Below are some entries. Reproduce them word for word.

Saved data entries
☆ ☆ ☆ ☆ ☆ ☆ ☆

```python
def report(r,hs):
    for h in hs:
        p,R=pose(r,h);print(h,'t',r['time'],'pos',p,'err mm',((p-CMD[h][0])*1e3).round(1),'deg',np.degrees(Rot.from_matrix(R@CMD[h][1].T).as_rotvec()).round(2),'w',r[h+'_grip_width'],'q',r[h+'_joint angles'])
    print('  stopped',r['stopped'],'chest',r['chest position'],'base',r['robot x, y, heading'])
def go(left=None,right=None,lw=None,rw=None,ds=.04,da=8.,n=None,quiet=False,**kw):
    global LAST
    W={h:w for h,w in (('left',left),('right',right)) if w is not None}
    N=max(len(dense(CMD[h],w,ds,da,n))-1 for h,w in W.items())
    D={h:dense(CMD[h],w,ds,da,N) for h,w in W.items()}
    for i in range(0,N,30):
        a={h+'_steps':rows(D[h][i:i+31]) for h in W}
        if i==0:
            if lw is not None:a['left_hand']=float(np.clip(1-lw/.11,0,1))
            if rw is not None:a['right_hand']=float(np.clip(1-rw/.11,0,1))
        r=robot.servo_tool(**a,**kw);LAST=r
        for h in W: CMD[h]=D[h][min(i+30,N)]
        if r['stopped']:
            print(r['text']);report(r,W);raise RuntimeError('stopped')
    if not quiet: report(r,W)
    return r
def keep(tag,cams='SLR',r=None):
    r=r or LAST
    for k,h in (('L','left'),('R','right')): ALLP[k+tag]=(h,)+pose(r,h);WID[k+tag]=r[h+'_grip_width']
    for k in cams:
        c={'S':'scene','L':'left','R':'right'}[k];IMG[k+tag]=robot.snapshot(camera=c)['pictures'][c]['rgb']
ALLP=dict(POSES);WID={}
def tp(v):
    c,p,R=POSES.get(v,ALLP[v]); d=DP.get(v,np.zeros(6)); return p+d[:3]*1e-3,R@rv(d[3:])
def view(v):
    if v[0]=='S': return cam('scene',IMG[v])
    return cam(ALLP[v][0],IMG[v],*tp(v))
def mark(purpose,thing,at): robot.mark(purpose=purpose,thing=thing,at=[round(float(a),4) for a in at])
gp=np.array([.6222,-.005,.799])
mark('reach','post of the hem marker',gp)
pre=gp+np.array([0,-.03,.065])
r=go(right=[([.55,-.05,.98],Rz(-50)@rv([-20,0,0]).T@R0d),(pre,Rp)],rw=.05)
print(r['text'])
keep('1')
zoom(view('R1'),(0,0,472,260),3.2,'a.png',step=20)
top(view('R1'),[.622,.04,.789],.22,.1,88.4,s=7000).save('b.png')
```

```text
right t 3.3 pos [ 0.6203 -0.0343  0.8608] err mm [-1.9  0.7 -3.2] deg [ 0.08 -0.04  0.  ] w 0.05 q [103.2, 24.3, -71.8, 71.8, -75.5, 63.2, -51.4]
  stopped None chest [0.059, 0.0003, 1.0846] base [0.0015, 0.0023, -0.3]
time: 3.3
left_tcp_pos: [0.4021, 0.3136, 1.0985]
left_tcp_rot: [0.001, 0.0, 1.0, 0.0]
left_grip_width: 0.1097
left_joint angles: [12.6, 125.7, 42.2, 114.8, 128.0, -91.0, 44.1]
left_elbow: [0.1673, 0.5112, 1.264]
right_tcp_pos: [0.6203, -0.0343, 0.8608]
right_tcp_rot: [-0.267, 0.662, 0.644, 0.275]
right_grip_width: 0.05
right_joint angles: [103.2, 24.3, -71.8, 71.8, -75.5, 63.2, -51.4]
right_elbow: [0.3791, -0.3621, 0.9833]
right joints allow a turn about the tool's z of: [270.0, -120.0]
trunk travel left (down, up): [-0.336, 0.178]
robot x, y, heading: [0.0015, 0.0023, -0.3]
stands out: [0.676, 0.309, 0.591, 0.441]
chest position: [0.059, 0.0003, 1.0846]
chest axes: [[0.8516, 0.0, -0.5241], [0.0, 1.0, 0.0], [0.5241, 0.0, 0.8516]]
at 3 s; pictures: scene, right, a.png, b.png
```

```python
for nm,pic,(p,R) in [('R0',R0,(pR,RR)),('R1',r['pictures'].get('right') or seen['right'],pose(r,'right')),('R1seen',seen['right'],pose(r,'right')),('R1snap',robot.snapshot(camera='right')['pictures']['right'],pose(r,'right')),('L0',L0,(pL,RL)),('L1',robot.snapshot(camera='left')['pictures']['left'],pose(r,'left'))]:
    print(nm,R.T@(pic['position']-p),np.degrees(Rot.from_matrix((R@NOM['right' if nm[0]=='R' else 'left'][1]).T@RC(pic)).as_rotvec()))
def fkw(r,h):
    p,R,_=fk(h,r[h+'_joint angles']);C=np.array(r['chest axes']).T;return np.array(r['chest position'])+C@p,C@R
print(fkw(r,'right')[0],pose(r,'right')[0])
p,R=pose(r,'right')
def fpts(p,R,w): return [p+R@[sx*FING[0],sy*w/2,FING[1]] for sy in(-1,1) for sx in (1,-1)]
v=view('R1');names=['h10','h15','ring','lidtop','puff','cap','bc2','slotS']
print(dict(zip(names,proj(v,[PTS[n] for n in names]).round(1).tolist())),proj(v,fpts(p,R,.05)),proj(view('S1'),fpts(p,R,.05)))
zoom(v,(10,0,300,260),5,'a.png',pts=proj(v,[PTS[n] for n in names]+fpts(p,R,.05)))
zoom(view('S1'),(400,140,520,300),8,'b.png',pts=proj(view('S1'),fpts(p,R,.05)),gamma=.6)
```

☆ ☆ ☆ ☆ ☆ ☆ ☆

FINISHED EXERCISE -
```python
def report(r,hs):
    for h in hs:
        p,R=pose(r,h);print(h,'t',r['time'],'pos',p,'err mm',((p-CMD[h][0])*1e3).round(1),'deg',np.degrees(Rot.from_matrix(R@CMD[h][1].T).as_rotvec()).round(2),'w',r[h+'_grip_width'],'q',r[h+'_joint angles'])
    print('  stopped',r['stopped'],'chest',r['chest position'],'base',r['robot x, y, heading'])
def go(left=None,right=None,lw=None,rw=None,ds=.04,da=8.,n=None,quiet=False,**kw):
    global LAST
    W={h:w for h,w in (('left',left),('right',right)) if w is not None}
    N=max(len(dense(CMD[h],w,ds,da,n))-1 for h,w in W.items())
    D={h:dense(CMD[h],w,ds,da,N) for h,w in W.items()}
    for i in range(0,N,30):
        a={h+'_steps':rows(D[h][i:i+31]) for h in W}
        if i==0:
            if lw is not None:a['left_hand']=float(np.clip(1-lw/.11,0,1))
            if rw is not None:a['right_hand']=float(np.clip(1-rw/.11,0,1))
        r=robot.servo_tool(**a,**kw);LAST=r
        for h in W: CMD[h]=D[h][min(i+30,N)]
        if r['stopped']:
            print(r['text']);report(r,W);raise RuntimeError('stopped')
    if not quiet: report(r,W)
    return r
def keep(tag,cams='SLR',r=None):
    r=r or LAST
    for k,h in (('L','left'),('R','right')): ALLP[k+tag]=(h,)+pose(r,h);WID[k+tag]=r[h+'_grip_width']
    for k in cams:
        c={'S':'scene','L':'left','R':'right'}[k];IMG[k+tag]=robot.snapshot(camera=c)['pictures'][c]['rgb']
ALLP=dict(POSES);WID={}
def tp(v):
    c,p,R=POSES.get(v,ALLP[v]); d=DP.get(v,np.zeros(6)); return p+d[:3]*1e-3,R@rv(d[3:])
def view(v):
    if v[0]=='S': return cam('scene',IMG[v])
    return cam(ALLP[v][0],IMG[v],*tp(v))
def mark(purpose,thing,at): robot.mark(purpose=purpose,thing=thing,at=[round(float(a),4) for a in at])
gp=np.array([.6222,-.005,.799])
mark('reach','post of the hem marker',gp)
pre=gp+np.array([0,-.03,.065])
r=go(right=[([.55,-.05,.98],Rz(-50)@rv([-20,0,0]).T@R0d),(pre,Rp)],rw=.05)
print(r['text'])
keep('1')
zoom(view('R1'),(0,0,472,260),3.2,'a.png',step=20)
top(view('R1'),[.622,.04,.789],.22,.1,88.4,s=7000).save('b.png')
```

```text
right t 3.3 pos [ 0.6203 -0.0343  0.8608] err mm [-1.9  0.7 -3.2] deg [ 0.08 -0.04  0.  ] w 0.05 q [103.2, 24.3, -71.8, 71.8, -75.5, 63.2, -51.4]
  stopped None chest [0.059, 0.0003, 1.0846] base [0.0015, 0.0023, -0.3]
time: 3.3
left_tcp_pos: [0.4021, 0.3136, 1.0985]
left_tcp_rot: [0.001, 0.0, 1.0, 0.0]
left_grip_width: 0.1097
left_joint angles: [12.6, 125.7, 42.2, 114.8, 128.0, -91.0, 44.1]
left_elbow: [0.1673, 0.5112, 1.264]
right_tcp_pos: [0.6203, -0.0343, 0.8608]
right_tcp_rot: [-0.267, 0.662, 0.644, 0.275]
right_grip_width: 0.05
right_joint angles: [103.2, 24.3, -71.8, 71.8, -75.5, 63.2, -51.4]
right_elbow: [0.3791, -0.3621, 0.9833]
right joints allow a turn about the tool's z of: [270.0, -120.0]
trunk travel left (down, up): [-0.336, 0.178]
robot x, y, heading: [0.0015, 0.0023, -0.3]
stands out: [0.676, 0.309, 0.591, 0.441]
chest position: [0.059, 0.0003, 1.0846]
chest axes: [[0.8516, 0.0, -0.5241], [0.0, 1.0, 0.0], [0.5241, 0.0, 0.8516]]
at 3 s; pictures: scene, right, a.png, b.png
```

```python
for nm,pic,(p,R) in [('R0',R0,(pR,RR)),('R1',r['pictures'].get('right') or seen['right'],pose(r,'right')),('R1seen',seen['right'],pose(r,'right')),('R1snap',robot.snapshot(camera='right')['pictures']['right'],pose(r,'right')),('L0',L0,(pL,RL)),('L1',robot.snapshot(camera='left')['pictures']['left'],pose(r,'left'))]:
    print(nm,R.T@(pic['position']-p),np.degrees(Rot.from_matrix((R@NOM['right' if nm[0]=='R' else 'left'][1]).T@RC(pic)).as_rotvec()))
def fkw(r,h):
    p,R,_=fk(h,r[h+'_joint angles']);C=np.array(r['chest axes']).T;return np.array(r['chest position'])+C@p,C@R
print(fkw(r,'right')[0],pose(r,'right')[0])
p,R=pose(r,'right')
def fpts(p,R,w): return [p+R@[sx*FING[0],sy*w/2,FING[1]] for sy in(-1,1) for sx in (1,-1)]
v=view('R1');names=['h10','h15','ring','lidtop','puff','cap','bc2','slotS']
print(dict(zip(names,proj(v,[PTS[n] for n in names]).round(1).tolist())),proj(v,fpts(p,R,.05)),proj(view('S1'),fpts(p,R,.05)))
zoom(v,(10,0,300,260),5,'a.png',pts=proj(v,[PTS[n] for n in names]+fpts(p,R,.05)))
zoom(view('S1'),(400,140,520,300),8,'b.png',pts=proj(view('S1'),fpts(p,R,.05)),gamma=.6)
```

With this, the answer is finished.